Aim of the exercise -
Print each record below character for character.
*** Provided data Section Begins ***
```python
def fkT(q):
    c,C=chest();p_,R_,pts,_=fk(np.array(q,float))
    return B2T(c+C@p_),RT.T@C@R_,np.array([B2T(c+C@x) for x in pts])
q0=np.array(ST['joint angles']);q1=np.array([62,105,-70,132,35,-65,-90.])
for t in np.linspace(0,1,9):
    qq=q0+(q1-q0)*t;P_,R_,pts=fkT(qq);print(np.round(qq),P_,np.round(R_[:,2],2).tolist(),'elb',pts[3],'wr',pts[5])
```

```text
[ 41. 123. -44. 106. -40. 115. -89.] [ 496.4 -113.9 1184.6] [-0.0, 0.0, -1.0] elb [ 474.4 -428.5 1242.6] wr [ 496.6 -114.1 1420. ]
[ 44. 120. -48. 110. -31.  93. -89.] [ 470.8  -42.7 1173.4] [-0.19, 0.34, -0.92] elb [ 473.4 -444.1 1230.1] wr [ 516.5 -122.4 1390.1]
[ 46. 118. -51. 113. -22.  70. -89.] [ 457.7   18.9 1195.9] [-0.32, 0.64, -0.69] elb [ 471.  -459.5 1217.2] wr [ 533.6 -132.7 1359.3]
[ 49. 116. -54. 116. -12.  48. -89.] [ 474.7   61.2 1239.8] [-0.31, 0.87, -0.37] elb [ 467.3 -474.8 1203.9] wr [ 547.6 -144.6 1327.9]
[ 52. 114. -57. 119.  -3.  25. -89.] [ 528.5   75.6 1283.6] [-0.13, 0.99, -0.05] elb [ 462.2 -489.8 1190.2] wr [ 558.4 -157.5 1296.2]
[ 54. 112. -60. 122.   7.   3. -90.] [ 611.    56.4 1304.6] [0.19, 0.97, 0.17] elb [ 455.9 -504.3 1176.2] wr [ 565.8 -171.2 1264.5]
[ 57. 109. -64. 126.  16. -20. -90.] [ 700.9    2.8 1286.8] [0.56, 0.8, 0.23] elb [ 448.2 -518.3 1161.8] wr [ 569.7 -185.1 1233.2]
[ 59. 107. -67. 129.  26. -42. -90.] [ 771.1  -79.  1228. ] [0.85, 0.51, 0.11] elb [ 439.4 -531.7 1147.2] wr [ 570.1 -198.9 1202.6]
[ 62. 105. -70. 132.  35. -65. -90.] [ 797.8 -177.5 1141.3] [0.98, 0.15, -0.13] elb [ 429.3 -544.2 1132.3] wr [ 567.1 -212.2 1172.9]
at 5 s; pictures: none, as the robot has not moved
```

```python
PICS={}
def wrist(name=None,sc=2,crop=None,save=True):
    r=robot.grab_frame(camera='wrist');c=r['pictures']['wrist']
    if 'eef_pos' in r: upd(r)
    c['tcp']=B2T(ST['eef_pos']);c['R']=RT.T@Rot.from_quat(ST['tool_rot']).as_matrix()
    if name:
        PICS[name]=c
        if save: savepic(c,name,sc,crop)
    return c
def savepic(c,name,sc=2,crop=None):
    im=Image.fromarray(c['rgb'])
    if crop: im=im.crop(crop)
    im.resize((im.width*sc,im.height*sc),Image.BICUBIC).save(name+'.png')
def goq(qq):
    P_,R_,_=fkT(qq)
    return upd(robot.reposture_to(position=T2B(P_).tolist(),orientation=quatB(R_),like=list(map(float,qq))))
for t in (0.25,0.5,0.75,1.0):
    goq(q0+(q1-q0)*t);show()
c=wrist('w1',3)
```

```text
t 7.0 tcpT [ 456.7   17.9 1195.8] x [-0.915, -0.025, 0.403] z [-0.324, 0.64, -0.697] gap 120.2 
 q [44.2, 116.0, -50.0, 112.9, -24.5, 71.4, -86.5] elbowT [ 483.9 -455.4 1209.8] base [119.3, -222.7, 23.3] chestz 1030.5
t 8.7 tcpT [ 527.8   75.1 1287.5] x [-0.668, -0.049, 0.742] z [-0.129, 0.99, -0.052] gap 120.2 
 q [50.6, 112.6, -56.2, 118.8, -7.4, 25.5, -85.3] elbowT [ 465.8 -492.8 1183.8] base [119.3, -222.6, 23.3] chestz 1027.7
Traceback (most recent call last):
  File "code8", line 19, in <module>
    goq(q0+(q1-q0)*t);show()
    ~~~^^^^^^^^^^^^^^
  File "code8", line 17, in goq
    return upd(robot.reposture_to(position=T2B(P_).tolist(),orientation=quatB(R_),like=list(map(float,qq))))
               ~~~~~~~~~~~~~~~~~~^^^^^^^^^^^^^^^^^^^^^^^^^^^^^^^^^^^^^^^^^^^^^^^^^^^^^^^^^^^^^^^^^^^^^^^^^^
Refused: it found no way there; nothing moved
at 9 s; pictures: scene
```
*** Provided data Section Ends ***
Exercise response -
```python
def fkT(q):
    c,C=chest();p_,R_,pts,_=fk(np.array(q,float))
    return B2T(c+C@p_),RT.T@C@R_,np.array([B2T(c+C@x) for x in pts])
q0=np.array(ST['joint angles']);q1=np.array([62,105,-70,132,35,-65,-90.])
for t in np.linspace(0,1,9):
    qq=q0+(q1-q0)*t;P_,R_,pts=fkT(qq);print(np.round(qq),P_,np.round(R_[:,2],2).tolist(),'elb',pts[3],'wr',pts[5])
```

```text
[ 41. 123. -44. 106. -40. 115. -89.] [ 496.4 -113.9 1184.6] [-0.0, 0.0, -1.0] elb [ 474.4 -428.5 1242.6] wr [ 496.6 -114.1 1420. ]
[ 44. 120. -48. 110. -31.  93. -89.] [ 470.8  -42.7 1173.4] [-0.19, 0.34, -0.92] elb [ 473.4 -444.1 1230.1] wr [ 516.5 -122.4 1390.1]
[ 46. 118. -51. 113. -22.  70. -89.] [ 457.7   18.9 1195.9] [-0.32, 0.64, -0.69] elb [ 471.  -459.5 1217.2] wr [ 533.6 -132.7 1359.3]
[ 49. 116. -54. 116. -12.  48. -89.] [ 474.7   61.2 1239.8] [-0.31, 0.87, -0.37] elb [ 467.3 -474.8 1203.9] wr [ 547.6 -144.6 1327.9]
[ 52. 114. -57. 119.  -3.  25. -89.] [ 528.5   75.6 1283.6] [-0.13, 0.99, -0.05] elb [ 462.2 -489.8 1190.2] wr [ 558.4 -157.5 1296.2]
[ 54. 112. -60. 122.   7.   3. -90.] [ 611.    56.4 1304.6] [0.19, 0.97, 0.17] elb [ 455.9 -504.3 1176.2] wr [ 565.8 -171.2 1264.5]
[ 57. 109. -64. 126.  16. -20. -90.] [ 700.9    2.8 1286.8] [0.56, 0.8, 0.23] elb [ 448.2 -518.3 1161.8] wr [ 569.7 -185.1 1233.2]
[ 59. 107. -67. 129.  26. -42. -90.] [ 771.1  -79.  1228. ] [0.85, 0.51, 0.11] elb [ 439.4 -531.7 1147.2] wr [ 570.1 -198.9 1202.6]
[ 62. 105. -70. 132.  35. -65. -90.] [ 797.8 -177.5 1141.3] [0.98, 0.15, -0.13] elb [ 429.3 -544.2 1132.3] wr [ 567.1 -212.2 1172.9]
at 5 s; pictures: none, as the robot has not moved
```

```python
PICS={}
def wrist(name=None,sc=2,crop=None,save=True):
    r=robot.grab_frame(camera='wrist');c=r['pictures']['wrist']
    if 'eef_pos' in r: upd(r)
    c['tcp']=B2T(ST['eef_pos']);c['R']=RT.T@Rot.from_quat(ST['tool_rot']).as_matrix()
    if name:
        PICS[name]=c
        if save: savepic(c,name,sc,crop)
    return c
def savepic(c,name,sc=2,crop=None):
    im=Image.fromarray(c['rgb'])
    if crop: im=im.crop(crop)
    im.resize((im.width*sc,im.height*sc),Image.BICUBIC).save(name+'.png')
def goq(qq):
    P_,R_,_=fkT(qq)
    return upd(robot.reposture_to(position=T2B(P_).tolist(),orientation=quatB(R_),like=list(map(float,qq))))
for t in (0.25,0.5,0.75,1.0):
    goq(q0+(q1-q0)*t);show()
c=wrist('w1',3)
```

```text
t 7.0 tcpT [ 456.7   17.9 1195.8] x [-0.915, -0.025, 0.403] z [-0.324, 0.64, -0.697] gap 120.2 
 q [44.2, 116.0, -50.0, 112.9, -24.5, 71.4, -86.5] elbowT [ 483.9 -455.4 1209.8] base [119.3, -222.7, 23.3] chestz 1030.5
t 8.7 tcpT [ 527.8   75.1 1287.5] x [-0.668, -0.049, 0.742] z [-0.129, 0.99, -0.052] gap 120.2 
 q [50.6, 112.6, -56.2, 118.8, -7.4, 25.5, -85.3] elbowT [ 465.8 -492.8 1183.8] base [119.3, -222.6, 23.3] chestz 1027.7
Traceback (most recent call last):
  File "code8", line 19, in <module>
    goq(q0+(q1-q0)*t);show()
    ~~~^^^^^^^^^^^^^^
  File "code8", line 17, in goq
    return upd(robot.reposture_to(position=T2B(P_).tolist(),orientation=quatB(R_),like=list(map(float,qq))))
               ~~~~~~~~~~~~~~~~~~^^^^^^^^^^^^^^^^^^^^^^^^^^^^^^^^^^^^^^^^^^^^^^^^^^^^^^^^^^^^^^^^^^^^^^^^^^
Refused: it found no way there; nothing moved
at 9 s; pictures: scene
```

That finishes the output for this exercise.